I kind of doubt it. Right now Microsoft is paying money to distribute it to people (Github). Code signing is not really any stamp of approval from an "app store" type agency, it's more of a self-certification thing. It's similar to TLS on the Web; Let's Encrypt issuing a certificate says "Let's Encrypt checked that the website was able to receive traffic for the named domain on the issuance date", not "Let's Encrypt wishes that it made this website itself!"
The homogeneity of a JavaScript codebase has a tenth the half-life of an "enterprise" lang/framework.

IMO this is because the JavaScript ecosystem is speedrunning the decades of lessons learned by the greater software engineering field.

Your pet theory is questionable, as the JavaScript (ecosystem) is one of the oldest that's still wildly used everywhere.

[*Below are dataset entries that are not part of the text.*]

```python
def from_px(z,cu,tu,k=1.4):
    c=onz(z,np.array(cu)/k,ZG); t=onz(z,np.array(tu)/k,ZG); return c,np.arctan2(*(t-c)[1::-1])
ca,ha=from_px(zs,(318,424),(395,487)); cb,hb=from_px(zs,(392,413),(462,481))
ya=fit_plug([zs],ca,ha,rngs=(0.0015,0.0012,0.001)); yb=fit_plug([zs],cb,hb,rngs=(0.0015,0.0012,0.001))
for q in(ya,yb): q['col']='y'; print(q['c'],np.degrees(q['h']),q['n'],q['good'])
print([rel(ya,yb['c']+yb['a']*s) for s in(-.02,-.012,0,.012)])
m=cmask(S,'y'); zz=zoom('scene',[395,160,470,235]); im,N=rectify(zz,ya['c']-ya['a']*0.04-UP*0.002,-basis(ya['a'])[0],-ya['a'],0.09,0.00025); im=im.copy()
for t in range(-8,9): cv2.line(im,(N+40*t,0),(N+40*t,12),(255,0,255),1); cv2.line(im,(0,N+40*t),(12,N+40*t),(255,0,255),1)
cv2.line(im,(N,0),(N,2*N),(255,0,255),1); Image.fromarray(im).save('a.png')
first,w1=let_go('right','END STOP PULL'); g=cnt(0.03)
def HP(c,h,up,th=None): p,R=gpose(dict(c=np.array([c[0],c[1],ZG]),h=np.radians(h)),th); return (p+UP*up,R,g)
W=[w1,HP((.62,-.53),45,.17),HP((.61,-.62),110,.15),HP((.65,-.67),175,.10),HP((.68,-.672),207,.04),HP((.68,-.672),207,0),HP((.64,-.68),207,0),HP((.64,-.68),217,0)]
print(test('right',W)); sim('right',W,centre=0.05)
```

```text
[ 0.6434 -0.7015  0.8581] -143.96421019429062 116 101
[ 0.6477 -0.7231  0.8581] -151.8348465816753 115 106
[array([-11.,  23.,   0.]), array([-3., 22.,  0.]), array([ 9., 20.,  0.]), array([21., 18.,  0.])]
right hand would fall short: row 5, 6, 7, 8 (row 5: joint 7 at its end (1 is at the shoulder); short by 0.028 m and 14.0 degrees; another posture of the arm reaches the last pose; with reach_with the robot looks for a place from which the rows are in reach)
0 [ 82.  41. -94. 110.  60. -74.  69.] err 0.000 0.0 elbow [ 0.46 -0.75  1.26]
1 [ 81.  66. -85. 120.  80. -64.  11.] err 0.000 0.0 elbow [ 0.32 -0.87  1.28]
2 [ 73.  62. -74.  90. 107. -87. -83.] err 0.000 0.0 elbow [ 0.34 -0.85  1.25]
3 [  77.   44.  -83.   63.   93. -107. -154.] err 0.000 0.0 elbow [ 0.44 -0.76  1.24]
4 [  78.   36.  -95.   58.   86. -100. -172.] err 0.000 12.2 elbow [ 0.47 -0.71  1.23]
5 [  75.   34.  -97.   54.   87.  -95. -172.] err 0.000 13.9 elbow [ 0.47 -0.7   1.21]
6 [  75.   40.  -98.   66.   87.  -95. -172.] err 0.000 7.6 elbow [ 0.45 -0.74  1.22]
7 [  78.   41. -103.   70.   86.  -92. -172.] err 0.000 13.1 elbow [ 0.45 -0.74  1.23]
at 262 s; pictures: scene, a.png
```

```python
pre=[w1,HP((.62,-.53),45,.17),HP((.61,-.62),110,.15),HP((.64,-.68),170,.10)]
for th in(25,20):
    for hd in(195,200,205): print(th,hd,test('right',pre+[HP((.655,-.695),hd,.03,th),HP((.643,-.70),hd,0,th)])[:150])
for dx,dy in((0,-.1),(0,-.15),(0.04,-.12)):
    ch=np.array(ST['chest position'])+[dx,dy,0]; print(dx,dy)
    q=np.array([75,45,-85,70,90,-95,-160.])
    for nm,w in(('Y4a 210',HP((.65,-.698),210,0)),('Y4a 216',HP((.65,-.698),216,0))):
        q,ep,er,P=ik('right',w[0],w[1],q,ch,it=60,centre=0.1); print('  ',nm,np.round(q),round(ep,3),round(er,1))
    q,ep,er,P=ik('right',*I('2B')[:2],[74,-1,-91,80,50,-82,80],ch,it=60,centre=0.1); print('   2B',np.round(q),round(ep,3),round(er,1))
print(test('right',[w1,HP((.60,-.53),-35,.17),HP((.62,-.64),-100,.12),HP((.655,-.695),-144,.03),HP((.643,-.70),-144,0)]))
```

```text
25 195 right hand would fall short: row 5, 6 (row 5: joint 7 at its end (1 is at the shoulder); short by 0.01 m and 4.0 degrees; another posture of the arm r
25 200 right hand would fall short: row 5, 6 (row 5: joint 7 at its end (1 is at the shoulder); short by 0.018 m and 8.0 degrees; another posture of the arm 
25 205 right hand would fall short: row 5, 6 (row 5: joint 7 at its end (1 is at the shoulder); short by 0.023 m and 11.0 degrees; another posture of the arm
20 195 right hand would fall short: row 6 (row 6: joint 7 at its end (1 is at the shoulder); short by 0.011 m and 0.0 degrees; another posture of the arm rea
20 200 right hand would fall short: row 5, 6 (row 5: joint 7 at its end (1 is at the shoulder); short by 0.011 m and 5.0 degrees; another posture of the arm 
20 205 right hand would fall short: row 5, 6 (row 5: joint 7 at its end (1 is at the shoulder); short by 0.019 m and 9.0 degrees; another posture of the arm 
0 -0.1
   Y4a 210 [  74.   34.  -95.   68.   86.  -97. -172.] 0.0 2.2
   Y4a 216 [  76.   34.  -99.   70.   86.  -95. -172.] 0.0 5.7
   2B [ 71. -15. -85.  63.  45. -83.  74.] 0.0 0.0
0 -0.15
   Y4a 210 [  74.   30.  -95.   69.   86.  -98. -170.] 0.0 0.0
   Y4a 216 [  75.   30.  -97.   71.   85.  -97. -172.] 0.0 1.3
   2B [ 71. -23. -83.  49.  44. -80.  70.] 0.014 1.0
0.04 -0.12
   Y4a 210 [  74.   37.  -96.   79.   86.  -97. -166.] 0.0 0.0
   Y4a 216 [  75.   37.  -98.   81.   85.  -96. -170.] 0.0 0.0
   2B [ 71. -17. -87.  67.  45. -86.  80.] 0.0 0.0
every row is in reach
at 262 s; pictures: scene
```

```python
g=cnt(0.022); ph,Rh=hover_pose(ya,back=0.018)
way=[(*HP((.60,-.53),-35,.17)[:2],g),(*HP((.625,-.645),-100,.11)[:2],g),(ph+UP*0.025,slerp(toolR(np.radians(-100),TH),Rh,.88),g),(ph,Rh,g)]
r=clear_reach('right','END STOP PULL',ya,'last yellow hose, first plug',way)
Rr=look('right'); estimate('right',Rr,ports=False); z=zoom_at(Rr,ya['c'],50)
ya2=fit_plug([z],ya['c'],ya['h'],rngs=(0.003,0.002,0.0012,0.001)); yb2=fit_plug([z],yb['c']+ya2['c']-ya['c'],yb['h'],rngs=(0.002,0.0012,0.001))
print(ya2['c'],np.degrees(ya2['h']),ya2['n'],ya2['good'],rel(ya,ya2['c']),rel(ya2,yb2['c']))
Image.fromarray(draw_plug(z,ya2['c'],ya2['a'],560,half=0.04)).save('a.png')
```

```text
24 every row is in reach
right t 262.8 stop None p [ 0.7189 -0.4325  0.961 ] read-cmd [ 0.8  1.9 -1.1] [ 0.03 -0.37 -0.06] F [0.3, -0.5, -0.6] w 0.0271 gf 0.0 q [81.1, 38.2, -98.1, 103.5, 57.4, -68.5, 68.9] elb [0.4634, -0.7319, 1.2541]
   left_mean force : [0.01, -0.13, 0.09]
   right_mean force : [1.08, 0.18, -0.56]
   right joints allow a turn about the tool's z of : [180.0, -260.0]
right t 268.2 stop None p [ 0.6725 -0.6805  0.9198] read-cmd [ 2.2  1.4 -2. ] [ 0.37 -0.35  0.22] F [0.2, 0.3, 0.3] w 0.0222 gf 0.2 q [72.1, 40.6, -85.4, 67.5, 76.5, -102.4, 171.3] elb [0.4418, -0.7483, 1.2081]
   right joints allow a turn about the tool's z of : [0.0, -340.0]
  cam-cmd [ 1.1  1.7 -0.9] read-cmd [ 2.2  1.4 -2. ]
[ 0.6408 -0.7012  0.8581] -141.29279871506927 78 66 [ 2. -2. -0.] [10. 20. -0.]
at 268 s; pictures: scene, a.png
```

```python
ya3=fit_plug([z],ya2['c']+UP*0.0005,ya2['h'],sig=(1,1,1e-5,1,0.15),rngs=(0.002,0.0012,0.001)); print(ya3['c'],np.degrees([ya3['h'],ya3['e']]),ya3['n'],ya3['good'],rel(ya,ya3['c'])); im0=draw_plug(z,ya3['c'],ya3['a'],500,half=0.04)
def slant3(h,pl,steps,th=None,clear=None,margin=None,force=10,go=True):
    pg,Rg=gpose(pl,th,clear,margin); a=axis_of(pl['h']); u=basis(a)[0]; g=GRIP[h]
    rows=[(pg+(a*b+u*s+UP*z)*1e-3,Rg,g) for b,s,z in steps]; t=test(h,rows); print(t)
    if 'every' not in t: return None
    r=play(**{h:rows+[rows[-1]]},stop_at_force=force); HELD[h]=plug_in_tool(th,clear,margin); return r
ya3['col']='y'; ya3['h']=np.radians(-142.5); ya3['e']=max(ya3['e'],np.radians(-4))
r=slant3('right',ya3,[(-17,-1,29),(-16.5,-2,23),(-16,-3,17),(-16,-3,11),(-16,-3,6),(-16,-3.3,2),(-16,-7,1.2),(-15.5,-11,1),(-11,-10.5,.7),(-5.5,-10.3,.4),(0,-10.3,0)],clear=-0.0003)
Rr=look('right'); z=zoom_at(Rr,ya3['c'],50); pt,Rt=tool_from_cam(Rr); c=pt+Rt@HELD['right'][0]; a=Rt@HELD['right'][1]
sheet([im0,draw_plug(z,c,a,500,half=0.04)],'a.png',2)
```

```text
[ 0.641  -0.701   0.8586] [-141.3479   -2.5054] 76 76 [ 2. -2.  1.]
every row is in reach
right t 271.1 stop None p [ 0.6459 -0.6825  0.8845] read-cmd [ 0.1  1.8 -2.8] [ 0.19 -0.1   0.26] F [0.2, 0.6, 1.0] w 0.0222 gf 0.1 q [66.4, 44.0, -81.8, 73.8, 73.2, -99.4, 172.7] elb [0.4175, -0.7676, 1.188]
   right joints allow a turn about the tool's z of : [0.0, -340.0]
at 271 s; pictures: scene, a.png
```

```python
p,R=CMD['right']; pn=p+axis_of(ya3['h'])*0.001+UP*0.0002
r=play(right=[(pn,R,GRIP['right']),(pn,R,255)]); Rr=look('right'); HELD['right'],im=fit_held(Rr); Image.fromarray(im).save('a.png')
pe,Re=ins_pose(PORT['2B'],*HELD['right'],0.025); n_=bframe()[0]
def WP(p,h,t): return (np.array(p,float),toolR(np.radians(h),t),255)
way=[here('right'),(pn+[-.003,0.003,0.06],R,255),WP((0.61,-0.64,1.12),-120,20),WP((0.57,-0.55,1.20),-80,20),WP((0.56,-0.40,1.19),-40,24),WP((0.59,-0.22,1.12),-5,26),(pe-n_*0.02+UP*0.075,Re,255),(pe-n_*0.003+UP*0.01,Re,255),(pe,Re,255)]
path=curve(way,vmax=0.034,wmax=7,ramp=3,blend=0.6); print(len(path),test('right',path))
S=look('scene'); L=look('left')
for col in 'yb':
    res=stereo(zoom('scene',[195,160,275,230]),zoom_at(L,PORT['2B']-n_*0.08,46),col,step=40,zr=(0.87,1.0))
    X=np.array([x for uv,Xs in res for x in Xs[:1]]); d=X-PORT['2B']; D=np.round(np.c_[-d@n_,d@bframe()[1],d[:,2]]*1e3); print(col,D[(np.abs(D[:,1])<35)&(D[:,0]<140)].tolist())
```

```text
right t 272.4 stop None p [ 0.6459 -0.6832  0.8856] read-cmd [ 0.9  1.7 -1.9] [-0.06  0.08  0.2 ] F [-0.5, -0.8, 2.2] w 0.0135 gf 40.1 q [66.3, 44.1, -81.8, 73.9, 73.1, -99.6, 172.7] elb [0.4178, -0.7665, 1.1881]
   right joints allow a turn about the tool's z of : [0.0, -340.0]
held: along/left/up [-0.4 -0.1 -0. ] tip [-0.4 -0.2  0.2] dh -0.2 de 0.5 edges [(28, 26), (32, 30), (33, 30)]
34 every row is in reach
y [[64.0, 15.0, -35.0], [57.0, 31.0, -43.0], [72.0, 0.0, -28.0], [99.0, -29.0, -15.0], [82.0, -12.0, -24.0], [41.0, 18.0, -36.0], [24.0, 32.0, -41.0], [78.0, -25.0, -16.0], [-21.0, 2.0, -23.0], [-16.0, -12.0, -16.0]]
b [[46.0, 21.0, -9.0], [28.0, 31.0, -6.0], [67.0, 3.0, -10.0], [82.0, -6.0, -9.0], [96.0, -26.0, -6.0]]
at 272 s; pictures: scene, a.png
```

The big libs have been pretty stable for the last decade though, even if the ecosystem itself feels quiet messy, likely because there are so many interested parties, each having their own ideas of how it should be.

And it's also often the first language for a lot of beginners. ..

Users of "real programming languages" have peddled this narrative for decades.

They are so mature and everything JS is just child's play...

Eek. 1) I use JS/TS every day. 2) There are a great many people who are familiar with multiple languages, their ecosystems & culture, their history, and finally how they compare to each other.

To imply that if you are critical of JS, you must be "on the other team", is a false dichotomy.

I have been half jokingly saying they’re rewriting php.
Good, PHP is an inconsistent intractable pain. Who thought referring to functions by the string value of their name was a good idea?